Lovecraft Country blends storytelling genres, including fantasy and horror, and Samuel Braithwaite sits right at that intersection of magic and science. Goldwyn says Samuel feels destined to be the new Adam, who will re-order the world. He thinks of Wolf Hall and Damian Lewis, who “played Henry VIII with so much entitlement and power and you were like, “Yep, that’s the king. There’s no doubt.” [Laughs.] There’s no sense that of lording it over everybody. He is god-like in that way, and I think Samuel Braithwaite feels the same thing, but also feels he’s earned it by doing the work.”
Goldwyn says joining Lovecraft Country was “an easy ‘yes.’ I thought it was just a great piece of writing and a really fun character and an incredible cast.” But what stood out most for the actor, who played President Fitzgerald “Fitz” Grant on Scandal for seven seasons, was the alchemy of the source material, its interpreters, and the important reminder that racism in this country hasn’t been limited to the Southern states.
What Matt Ruff wrote in his book, and what Misha Green really elaborated on, and what’s right in the sweet spot of what Jordan Peele likes to do is take a genre that’s really entertaining and popular and put it in the context of social commentary. I love that this road trip doesn’t take place in the South. We presented that the Jim Crow South represented all the racism in our society, but we’ve whitewashed the fact that New England and the Northern United States have been equally racist.
So to play a character who is the embodiment of that, I thought was really cool. Samuel is a multigenerational New England aristocrat, a product of a time gone by. He’s a member of secret societies and someone who views himself as a Renaissance man and a scientist, and an intellectual and ultimately a member of a superior strain of the human race really. And he’s gonna put that to its ultimate use.

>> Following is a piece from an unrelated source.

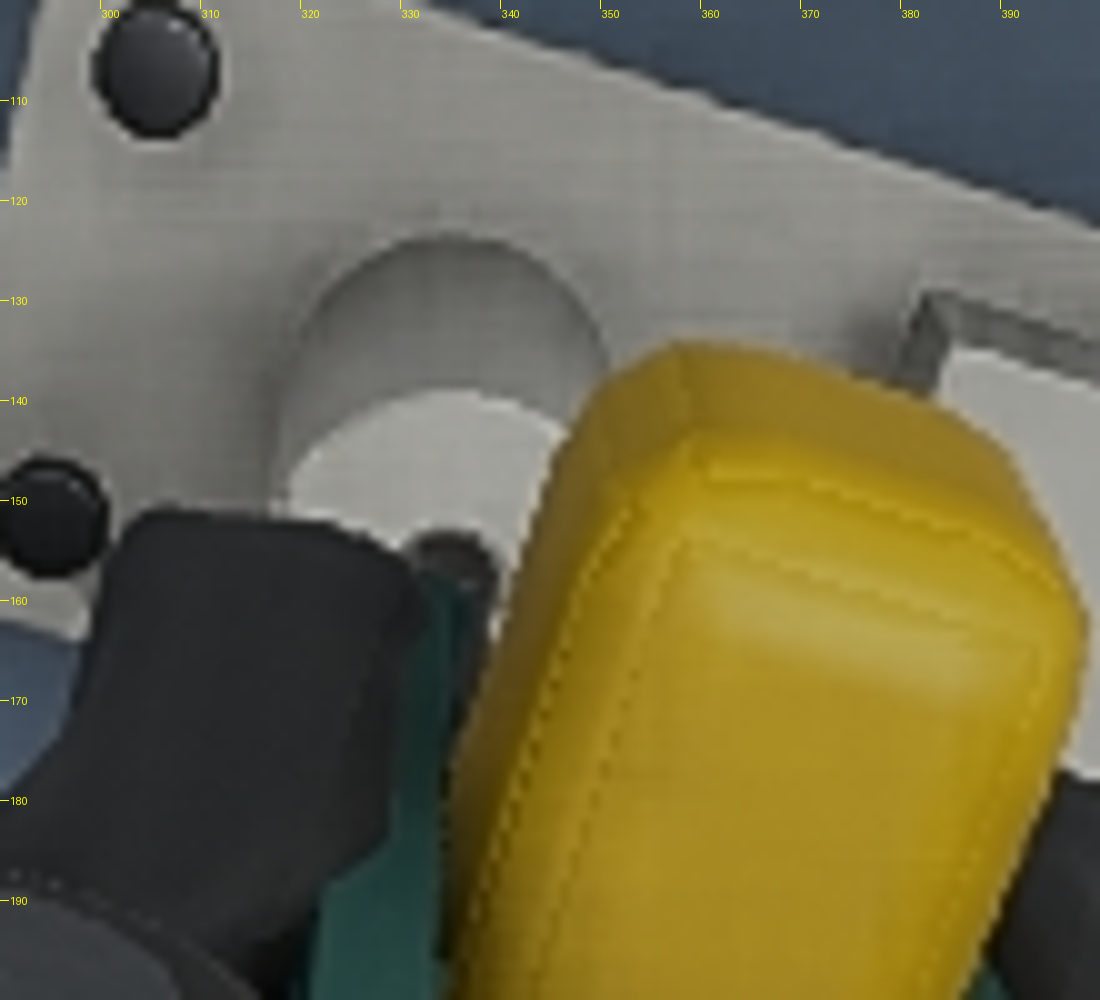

But in revealing his character’s backstory, Goldwyn points out that “what we think of as racism is sort of irrelevant for Samuel Braithwaite.” Samuel doesn’t believe in white supremacy, exactly, but rather his own: “He has a more authoritarian view of the world. It’s easy to think, ‘Oh my god, he’s so horrible.’ But I think that a lot of people in our society aspire to that kind of thing, and still do. There’s a reason we’re still wrestling with the issues we’re wrestling with, in terms of oligarchy.”
Samuel does manage to force Tic to participate in the ritual to open the door to the Garden Of Eden, but everything goes wrong for him at the end. It’s not Adam, but the spirit of Hannah—an enslaved woman at the Braithwaite manor in the 19th century, and Tic’s ancestor—who appears. Her power flows through Tic, turning the Sons Of Adam into stone, including Samuel. The building comes crashing down all around them, destroying the petrified figures, but Hannah is able to guide Tic (and maybe the Book Of Life?) to safety.
Goldwyn describes his character’s final moments as having a “supernatural force turned against [Samuel], turned on him. Tic flips it on him, and it’s like holding a mirror up to him. The circuit is turned inward. He’s redirected the explosive power, this force of nature, back onto the person who’s opened Pandora’s box.” Of course, Goldwyn can’t reveal if this is the end of the road for Samuel. But if what we’re seeing is competing legacies—Tic is also a son of sons—as much as competing types of magic, his specter is likely to loom.